Dynamic Mode

Optical Flow#

This notebook presents how to use DALI to calculate optical flow for a given sequence of frames.

Let’s start with some handy imports

[1]:
import os
from pathlib import Path

import numpy as np

import nvidia.dali.experimental.dynamic as ndd

from matplotlib import pyplot as plt
Setting metaparameters.
As an example we use Sintel trailer, included in DALI_extra repository. Feel free to verify against your own video data.

DALI_EXTRA_PATH environment variable should point to the place where data from DALI extra repository is downloaded. Please make sure that the proper release tag is checked out.

[2]:
sequence_length = 10
dali_extra_dir = Path(os.environ["DALI_EXTRA_PATH"])
video_filename = str(
    dali_extra_dir
    / "db"
    / "optical_flow"
    / "sintel_trailer"
    / "sintel_trailer_short.mp4"
)
Functions used for Optical flow visualization.
The code comes from Tomrunia’s GitHub
[3]:
def make_colorwheel():
    """
    Generates a color wheel for optical flow visualization as presented in:
        Baker et al. "A Database and Evaluation Methodology for Optical Flow"
        (ICCV, 2007)
        URL: http://vision.middlebury.edu/flow/flowEval-iccv07.pdf
    According to the C++ source code of Daniel Scharstein
    According to the Matlab source code of Deqing Sun
    """

    RY = 15
    YG = 6
    GC = 4
    CB = 11
    BM = 13
    MR = 6

    ncols = RY + YG + GC + CB + BM + MR
    colorwheel = np.zeros((ncols, 3))
    col = 0

    # RY
    colorwheel[0:RY, 0] = 255
    colorwheel[0:RY, 1] = np.floor(255 * np.arange(0, RY) / RY)
    col = col + RY
    # YG
    colorwheel[col : col + YG, 0] = 255 - np.floor(255 * np.arange(0, YG) / YG)
    colorwheel[col : col + YG, 1] = 255
    col = col + YG
    # GC
    colorwheel[col : col + GC, 1] = 255
    colorwheel[col : col + GC, 2] = np.floor(255 * np.arange(0, GC) / GC)
    col = col + GC
    # CB
    colorwheel[col : col + CB, 1] = 255 - np.floor(255 * np.arange(CB) / CB)
    colorwheel[col : col + CB, 2] = 255
    col = col + CB
    # BM
    colorwheel[col : col + BM, 2] = 255
    colorwheel[col : col + BM, 0] = np.floor(255 * np.arange(0, BM) / BM)
    col = col + BM
    # MR
    colorwheel[col : col + MR, 2] = 255 - np.floor(255 * np.arange(MR) / MR)
    colorwheel[col : col + MR, 0] = 255
    return colorwheel


def flow_compute_color(u, v, convert_to_bgr=False):
    """
    Applies the flow color wheel to (possibly clipped) flow components u and v.
    According to the C++ source code of Daniel Scharstein
    According to the Matlab source code of Deqing Sun
    :param u: np.ndarray, input horizontal flow
    :param v: np.ndarray, input vertical flow
    :param convert_to_bgr: bool, whether to change ordering and output BGR
                                 instead of RGB
    :return:
    """

    flow_image = np.zeros((u.shape[0], u.shape[1], 3), np.uint8)
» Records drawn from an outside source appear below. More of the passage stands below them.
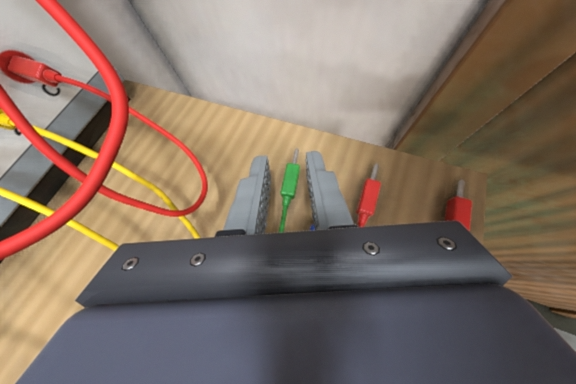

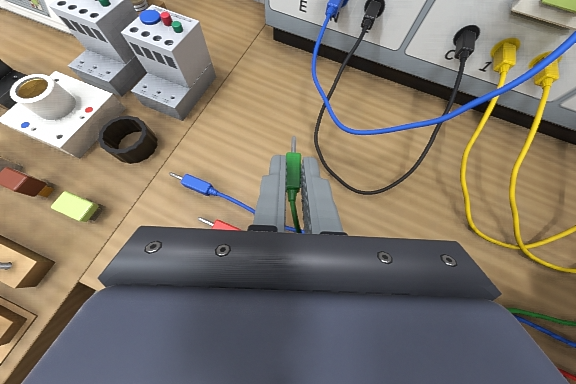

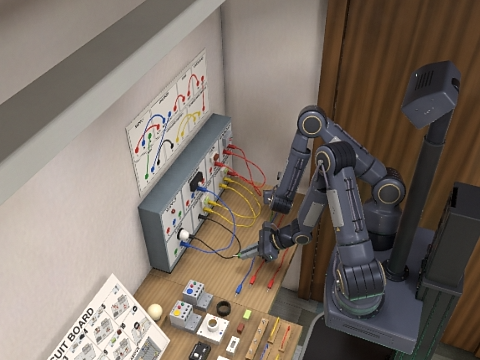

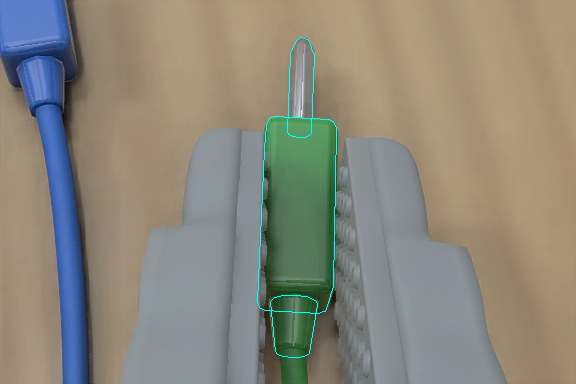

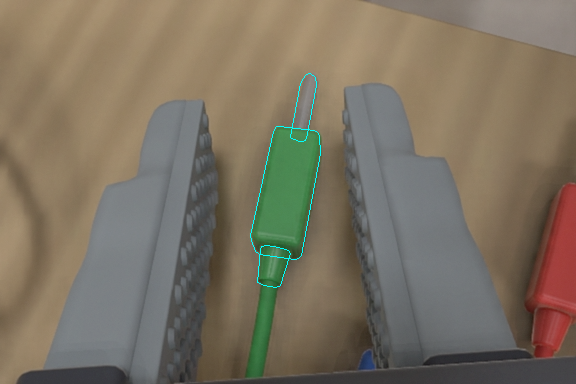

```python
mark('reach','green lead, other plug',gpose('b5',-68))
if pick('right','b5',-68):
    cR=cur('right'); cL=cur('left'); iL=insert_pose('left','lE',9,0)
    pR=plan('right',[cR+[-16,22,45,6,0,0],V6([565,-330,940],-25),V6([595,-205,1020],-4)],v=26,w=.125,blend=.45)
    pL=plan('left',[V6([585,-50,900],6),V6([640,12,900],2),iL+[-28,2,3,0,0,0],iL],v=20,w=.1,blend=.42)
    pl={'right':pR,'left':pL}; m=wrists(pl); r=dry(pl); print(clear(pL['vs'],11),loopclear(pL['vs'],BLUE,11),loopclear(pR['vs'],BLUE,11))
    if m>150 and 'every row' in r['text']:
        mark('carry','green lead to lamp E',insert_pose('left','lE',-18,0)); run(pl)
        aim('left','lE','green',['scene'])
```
    colorwheel = make_colorwheel()  # shape [55x3]
    ncols = colorwheel.shape[0]

    rad = np.sqrt(np.square(u) + np.square(v))
    a = np.arctan2(-v, -u) / np.pi

    fk = (a + 1) / 2 * (ncols - 1)
    k0 = np.floor(fk).astype(np.int32)
    k1 = k0 + 1
    k1[k1 == ncols] = 0
    f = fk - k0

    for i in range(colorwheel.shape[1]):
        tmp = colorwheel[:, i]
        col0 = tmp[k0] / 255.0
        col1 = tmp[k1] / 255.0
        col = (1 - f) * col0 + f * col1

        idx = rad <= 1
        col[idx] = 1 - rad[idx] * (1 - col[idx])
        col[~idx] = col[~idx] * 0.75  # out of range?

        # Note the 2-i => BGR instead of RGB
        ch_idx = 2 - i if convert_to_bgr else i
        flow_image[:, :, ch_idx] = np.floor(255 * col)

    return flow_image


def flow_to_color(flow_uv, clip_flow=None, convert_to_bgr=False):
    """
    Expects a two dimensional flow image of shape [H,W,2]
    According to the C++ source code of Daniel Scharstein
    According to the Matlab source code of Deqing Sun
    :param flow_uv: np.ndarray of shape [H,W,2]
    :param clip_flow: float, maximum clipping value for flow
    :return:
    """

    assert flow_uv.ndim == 3, "input flow must have three dimensions"
    assert flow_uv.shape[2] == 2, "input flow must have shape [H,W,2]"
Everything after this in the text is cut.